Relics of the Rebellion of 1837: the money vaults at Fort York
by Carl Benn
A year before, in December 1837, William Lyon Mackenzie marshalled supporters at Montgomery’s Tavern on Yonge Street north of today’s Eglinton Avenue. He intended to take the city, overthrow the government, capture Fort York, and set up a provisional government. Before he attacked, minor skirmishing occurred between his followers and government supporters on 4 December.
As Mackenzie prepared to march, loyalists in the city organized Toronto’s defences as best they could. They had little support from the British army because most soldiers in the province had been sent to Lower Canada where the threat of insurrection was worse. One of the major concerns for Toronto’s loyal citizens was the vast quantity of money in the banks. If the rebels robbed the banks, they not only could finance their cause, but they could threaten the province’s economic stability, already strained by the American financial panic of 1837.

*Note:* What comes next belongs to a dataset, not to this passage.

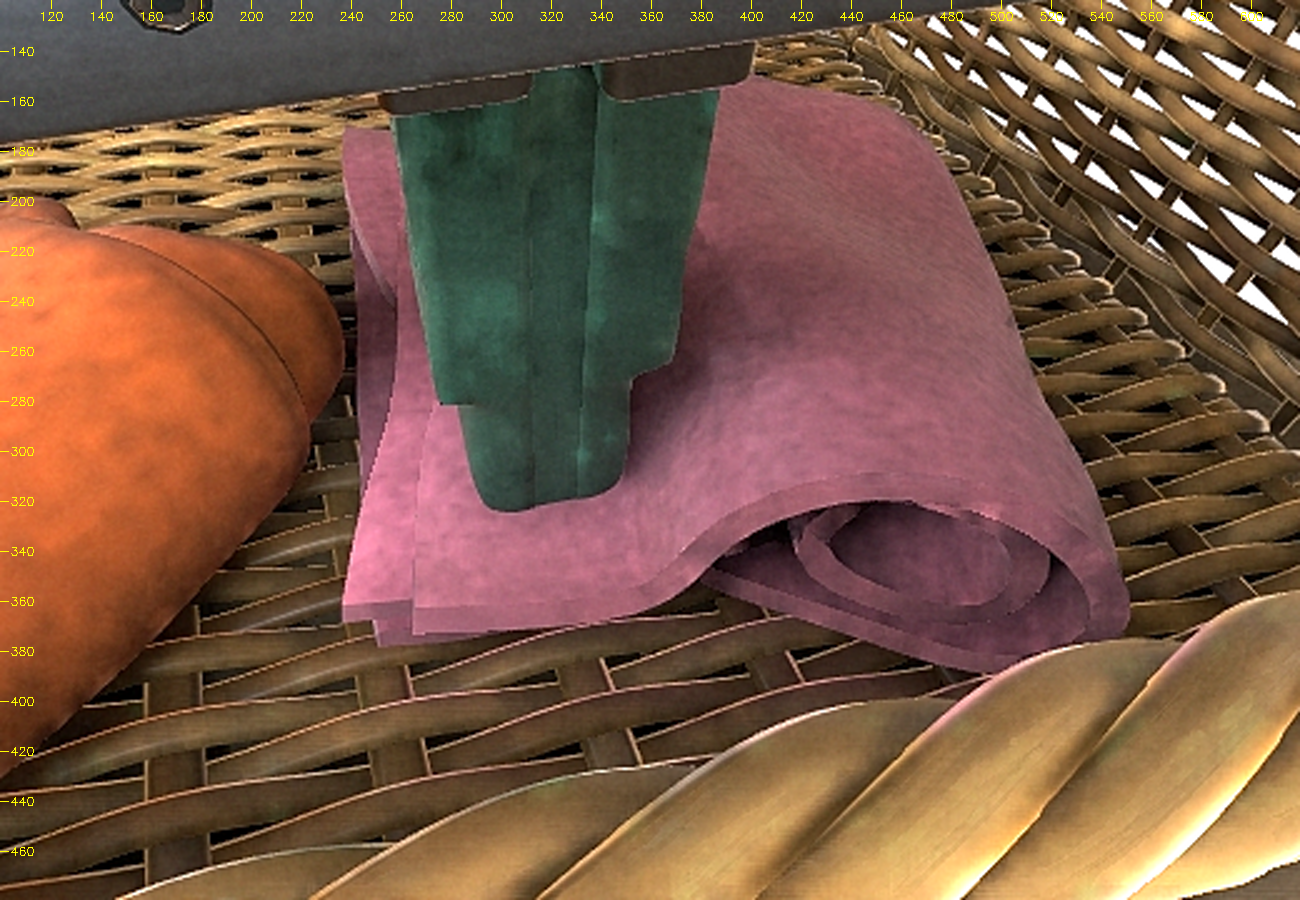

The Bank of Upper Canada alone had £138,000 in gold and silver in its vault along with large quantities of negotiable paper. Loyalists, therefore, recruited a corps of “Toronto Bank Guards” and deployed some of them around the hastily-fortified bank on Duke (now Adelaide) Street, and positioned others at the Commercial Bank of the Midland District on King Street.
On 5 December, Mackenzie led 500-700 rebels down Yonge Street. Other rebels waited in the city, ready to join the rising upon their arrival. However, a small government force led by Sheriff William Jarvis ambushed Mackenzie near today’s Yonge and College streets and sent the rebels retreating back to Montgomery’s Tavern (and those in the city quietly stayed home). More skirmishing occurred on the Sixth. On the Seventh, one loyalist force beat off an assault at the Don River bridge while another dispersed the rebels at Montgomery’s Tavern in a short battle.

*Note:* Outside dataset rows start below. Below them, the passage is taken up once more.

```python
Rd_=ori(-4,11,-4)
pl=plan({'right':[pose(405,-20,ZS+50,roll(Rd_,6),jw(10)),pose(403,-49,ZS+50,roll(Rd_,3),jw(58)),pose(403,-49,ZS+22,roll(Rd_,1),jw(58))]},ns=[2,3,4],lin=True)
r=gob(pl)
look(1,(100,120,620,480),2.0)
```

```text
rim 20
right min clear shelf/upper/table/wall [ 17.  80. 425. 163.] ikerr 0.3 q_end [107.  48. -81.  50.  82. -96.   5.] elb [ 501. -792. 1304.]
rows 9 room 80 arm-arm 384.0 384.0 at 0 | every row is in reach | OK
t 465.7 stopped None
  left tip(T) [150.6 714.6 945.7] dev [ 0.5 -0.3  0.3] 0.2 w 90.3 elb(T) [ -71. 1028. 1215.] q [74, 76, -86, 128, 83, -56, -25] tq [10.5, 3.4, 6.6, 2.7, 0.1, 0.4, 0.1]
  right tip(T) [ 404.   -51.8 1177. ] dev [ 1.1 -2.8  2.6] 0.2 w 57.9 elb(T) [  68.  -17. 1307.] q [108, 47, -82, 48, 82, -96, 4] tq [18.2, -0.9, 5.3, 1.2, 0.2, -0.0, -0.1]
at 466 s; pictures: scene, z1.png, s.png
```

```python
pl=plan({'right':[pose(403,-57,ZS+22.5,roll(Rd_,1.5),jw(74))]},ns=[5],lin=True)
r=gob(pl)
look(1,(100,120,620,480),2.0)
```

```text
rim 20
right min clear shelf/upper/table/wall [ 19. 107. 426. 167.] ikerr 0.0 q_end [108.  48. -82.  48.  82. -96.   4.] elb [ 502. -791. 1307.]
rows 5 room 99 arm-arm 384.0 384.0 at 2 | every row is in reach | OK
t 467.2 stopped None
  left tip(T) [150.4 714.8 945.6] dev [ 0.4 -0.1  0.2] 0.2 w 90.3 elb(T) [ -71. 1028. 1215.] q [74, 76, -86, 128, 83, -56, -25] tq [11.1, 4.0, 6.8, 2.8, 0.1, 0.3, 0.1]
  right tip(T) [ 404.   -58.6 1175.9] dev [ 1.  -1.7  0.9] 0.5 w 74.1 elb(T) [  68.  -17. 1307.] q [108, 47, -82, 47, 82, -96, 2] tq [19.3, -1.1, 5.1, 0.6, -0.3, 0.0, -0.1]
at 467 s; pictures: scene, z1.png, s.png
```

Mackenzie escaped to the United States where he attracted both Canadian and American supporters to his cause. These people launched a number of raids into Canada in 1838. Some of the attacks were serious, rivalling War of 1812 engagements. The gravity of the raids, combined with the crisis of the Lower Canadian Rebellion, kept Upper Canada on a wartime footing until the end of the decade.
Within days of the Yonge Street skirmishes, hundreds of loyal Canadian militiamen from the surrounding countryside moved into Fort York while others guarded key points around the city and harbour. The government restored the fort’s deteriorating War of 1812 defences, enlarged its harbour battery, and constructed blockhouses and other defences around the city perimeter. Meanwhile the British army reinforced Upper and Lower Canada substantially (and in the early 1840s replaced much of Fort York’s facilities with the “New Fort” in today’s Exhibition Place).

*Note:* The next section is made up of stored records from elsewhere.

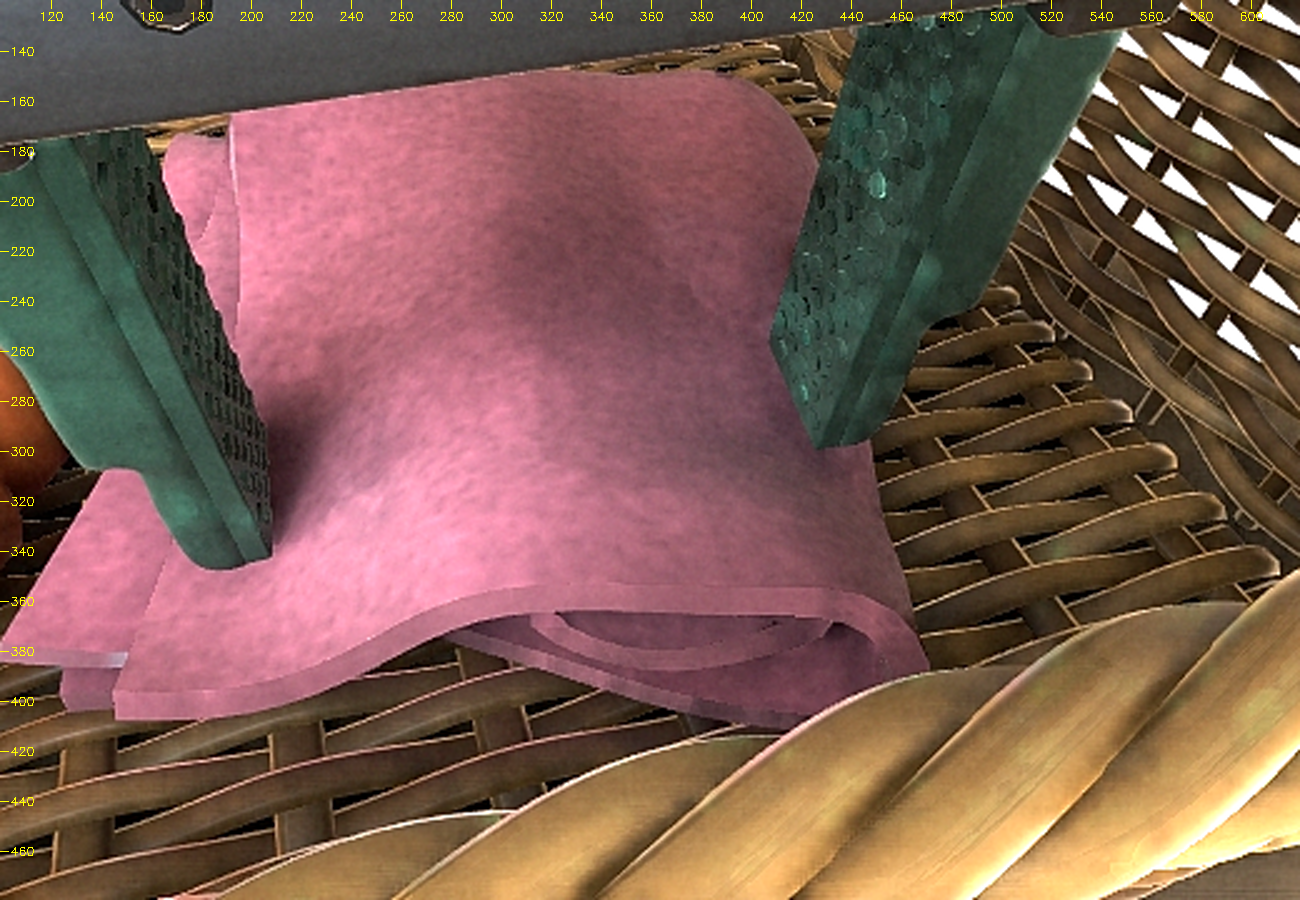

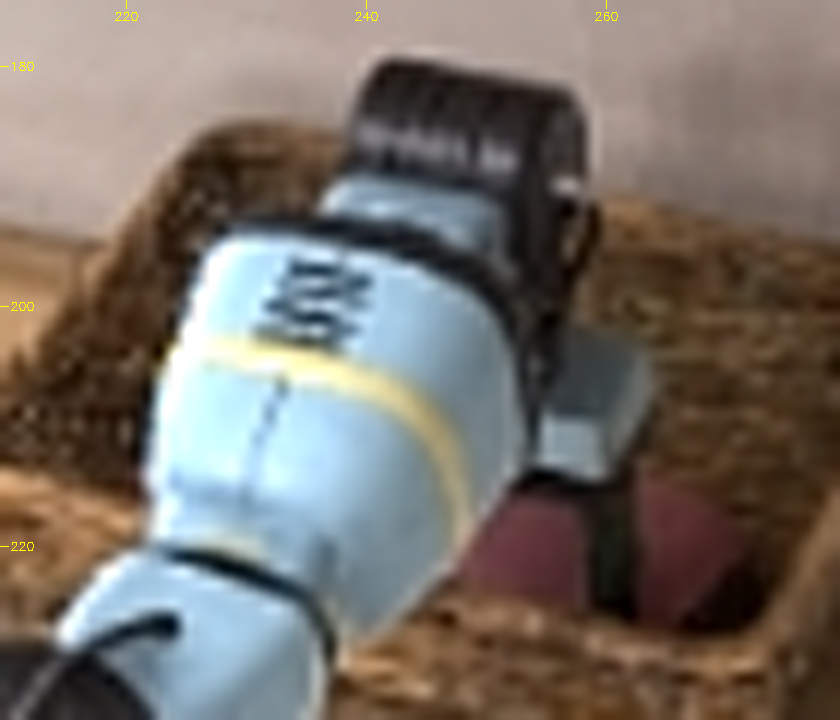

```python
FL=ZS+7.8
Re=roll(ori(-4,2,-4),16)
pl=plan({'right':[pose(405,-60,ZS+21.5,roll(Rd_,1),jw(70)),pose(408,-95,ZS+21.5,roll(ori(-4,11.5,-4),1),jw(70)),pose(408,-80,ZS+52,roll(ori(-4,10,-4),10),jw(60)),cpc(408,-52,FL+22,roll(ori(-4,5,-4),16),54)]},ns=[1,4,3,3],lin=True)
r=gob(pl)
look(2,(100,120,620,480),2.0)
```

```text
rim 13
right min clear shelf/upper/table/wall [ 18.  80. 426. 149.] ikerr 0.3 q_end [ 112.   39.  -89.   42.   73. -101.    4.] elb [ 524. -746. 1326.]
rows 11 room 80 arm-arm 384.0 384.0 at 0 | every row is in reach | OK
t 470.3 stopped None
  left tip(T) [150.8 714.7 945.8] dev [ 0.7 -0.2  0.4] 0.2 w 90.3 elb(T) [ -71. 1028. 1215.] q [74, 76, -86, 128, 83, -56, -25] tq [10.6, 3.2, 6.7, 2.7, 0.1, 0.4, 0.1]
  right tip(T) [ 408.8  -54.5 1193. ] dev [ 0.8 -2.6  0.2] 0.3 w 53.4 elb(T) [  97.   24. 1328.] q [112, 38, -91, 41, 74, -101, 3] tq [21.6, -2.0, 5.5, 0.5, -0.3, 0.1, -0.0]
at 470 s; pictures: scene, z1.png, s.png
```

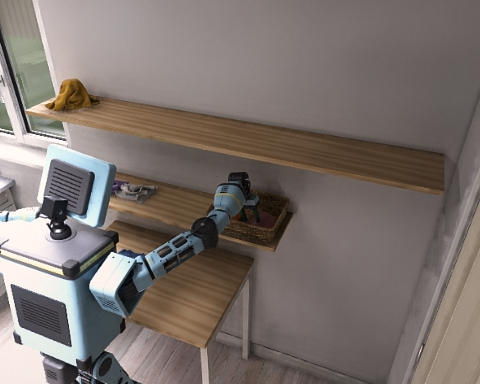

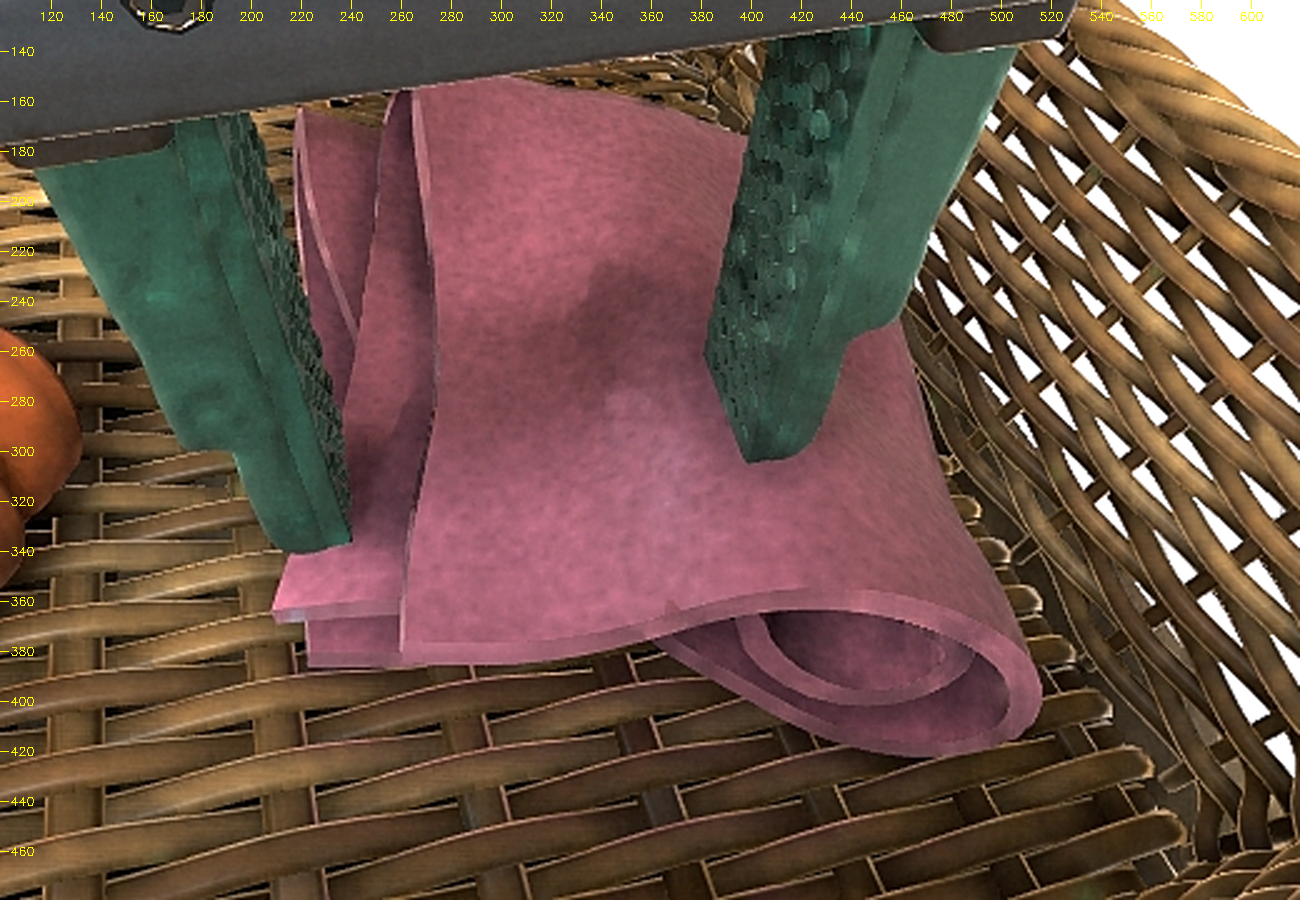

Yet, the security of bank and government money continued to trouble loyalists through 1838. The banks were a political as well as an economic target. Mackenzie had condemned the banks, describing them as “vile associations” controlled by the colony’s elite. In his denunciations, he singled out the Bank of Upper Canada because of its close association with the government. Mackenzie had gone so far as to promise that there would be no banks in his independent Upper Canada.
While loyalists worried, rebels made a dramatic foray into Upper Canada in November 1838. A force of 250 crossed the St. Lawrence River at Prescott. They hoped to capture Fort Wellington, cut communications between Upper and Lower Canada, and inspire a widespread uprising against the Crown. Once ashore, the invaders fortified themselves at a strong stone windmill a short distance from the fort. Hundreds of British regulars, Royal Marines, and Canadian militia – supported by steam-powered gunboats – counterattacked over several days before the invaders surrendered.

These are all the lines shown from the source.